Online Merker Logo

Die internationale Kulturplattform

STUTTGART/ Liederhalle: SWR Symphonieorchester mit Anna Vinnitskaja (Bartok, Brahms)

01.05.2021 | Konzert/Liederabende

 SWR Symphonieorchester mit Anna Vinnitskaja in der Stuttgarter Liederhalle

Explosiv und dynamisch

Stream: SWR Symphonieorchester am 30.4.2021 in der Liederhalle/STUTTGART

 Das Klavierkonzert Nr. 1 aus dem Jahre 1926 von Bela Bartok wird selten aufgeführt. Den bestürzend jungen Schwung macht die russische Pianistin Anna Vinnitskaja mit blendender Virtuosität deutlich. Begleitet vom SWR Symphonieorchester unter Antonello Manacorda finden Klang und Rhythmus rasch zusammen. Die erregende Klangepisode des ersten Satzes wird von einem Hörnermotiv dominiert, dessen Spannung sich hier bis zum Zerreissen verdichtet. Die Linien der weiteren Themen zeichnet Anna Vinnitskaja überaus treffsicher nach. Trotz der scharfen Schlagzeug-Attacken sind immer wieder impressionistische Sequenzen herauszuhören. Das Melodische kann sich nicht richtig entfalten – doch gerade die wild vorwärtspeitschende Durchführung erreicht dank Anna Vinnitskajas Spiel Siedegrade. Im zweiten Satz lösen sich die Intervalle in geheimnisvoller Weise aus fester umrissenen Bildungen. So gewinnt allmählich ein dämonisch-unheimlicher Dialog zwischen Klavier und Schlagzeug deutliche Kontur. Abwechslungsreich geht das abschließende Allegro mit dem Themenmaterial um. Die Akkordschläge des Rondothemas erfasst die Pianistin sehr souverän – und auch das von einem Hornthema beherrschte Zwischenspiel in den Flöten sticht reizvoll hervor. Tänzerisch-vitale Motive verdrängen wirkungsvoll dieses klangliche Geschehen. Und aus dem Klavierbass steigt das vertrackte Rondothema äusserst vital auf und stürmt voran bis zum tubulenten Schluss.

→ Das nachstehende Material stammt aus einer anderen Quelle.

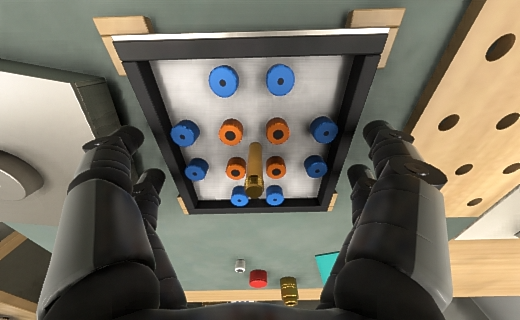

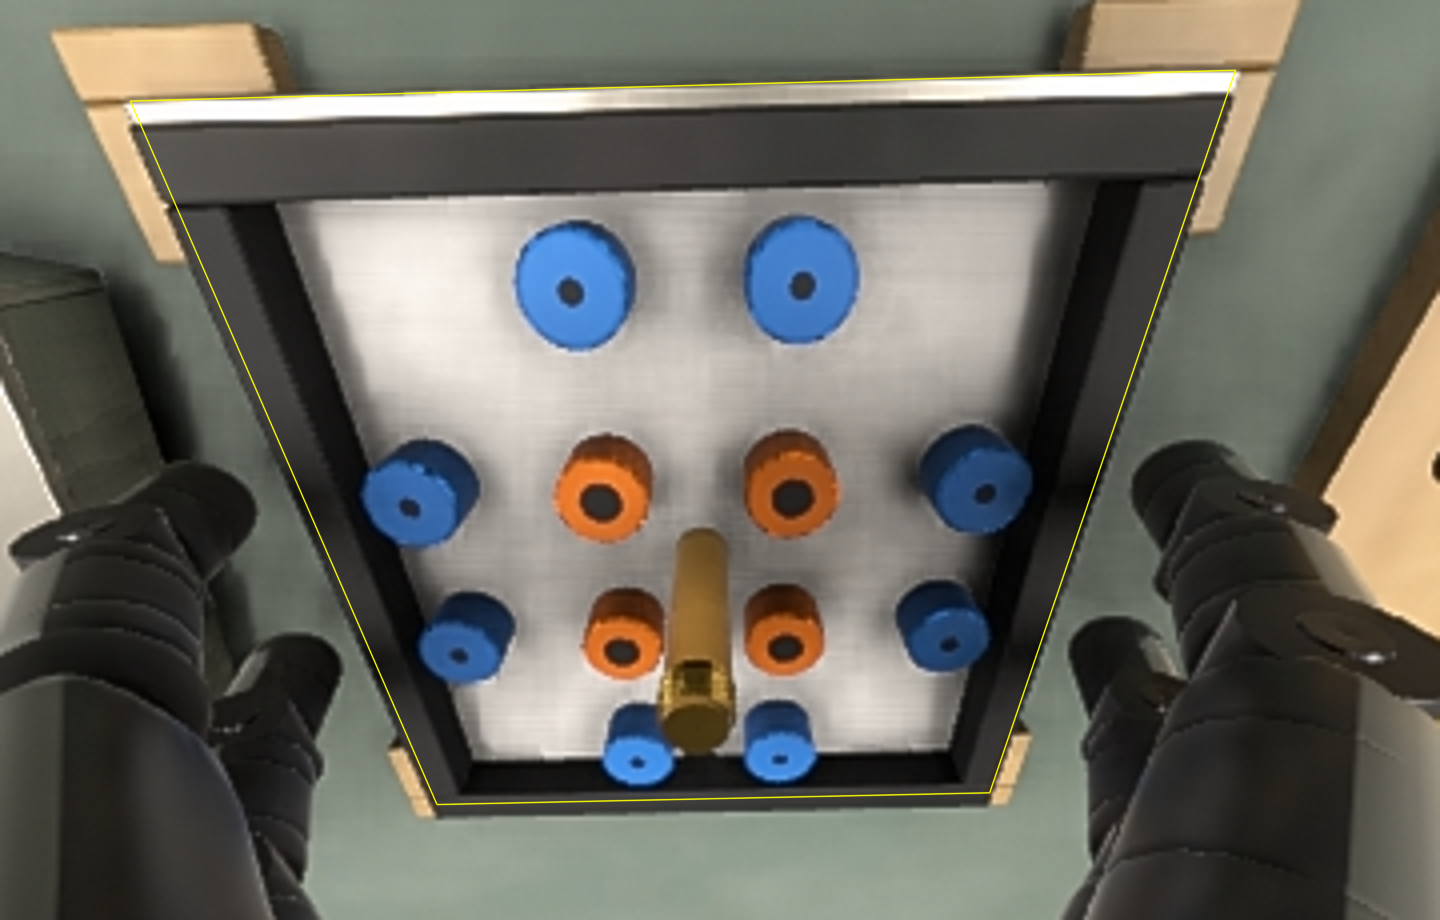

Zügige Tempi wendet der Dirigent Antonello Manacorda bei der vierten Sinfonie in e-Moll op. 98 von Johannes Brahms an, wo thematische und harmonische Eigenheiten des Barock kunstvoll hervorblitzen. Man kann hier gut nachvollziehen, wie dieses  Thema in facettenhafter Weise aus der Terz herauswächst. Die Intervallschritte werden bei dieser forsch-opulenten Wiedergabe konsequent umgesetzt. Zarte Gegenstimmen schaffen dynamisch wirkungsvolle Kontraste. Kleine Bausteine wachsen hier zu einem imponierenden Thema zusammen. Das ritterlich stolze Seitenthema der  Holzbläser kann sich so machtvoll behaupten. Die Innigkeit der Cello-Melodie ist dann bemerkenswert. Mit leidenschaftlicher Energie behauptet sich schließlich die kraftvolle Coda. Der zweite Satz besticht bei dieser Wiedergabe durch seine träumerische Besinnlichkeit. Das Hornthema  wirkt ausgesprochen balladenhaft. Und auch die Cello-Melodie mit dem Seitenthema besitzt romantische Wärme. Ausgelassenheit beherrscht dann den dritten Allegro-giocoso-Satz mit seinem grimmig-lustigen Thema. Wie meisterhaft Brahms im Finale die Form der Sonate mit jener der Chaconne verbunden hat, lässt Antonello Manacorda mit dem SWR Symphonieorchester glänzend deutlich werden. In der Oberstimme, im Bass oder in den Mittelstimmen kehrt dieses Thema abwechslungsreich wieder. In den Bläsern gelingt der energische Aufstieg nach Dur. Besonders gelungen sind die feierlichen Klänge der Posaunen mit ihrer stählernen Intonationsreinheit. Die Struktur der Passacaglia wirkt keineswegs überzeichnet, sondern bleibt immer in einer ausgewogenen klanglichen Balance, die gelegentlich sogar noch stärker betont werden könnte.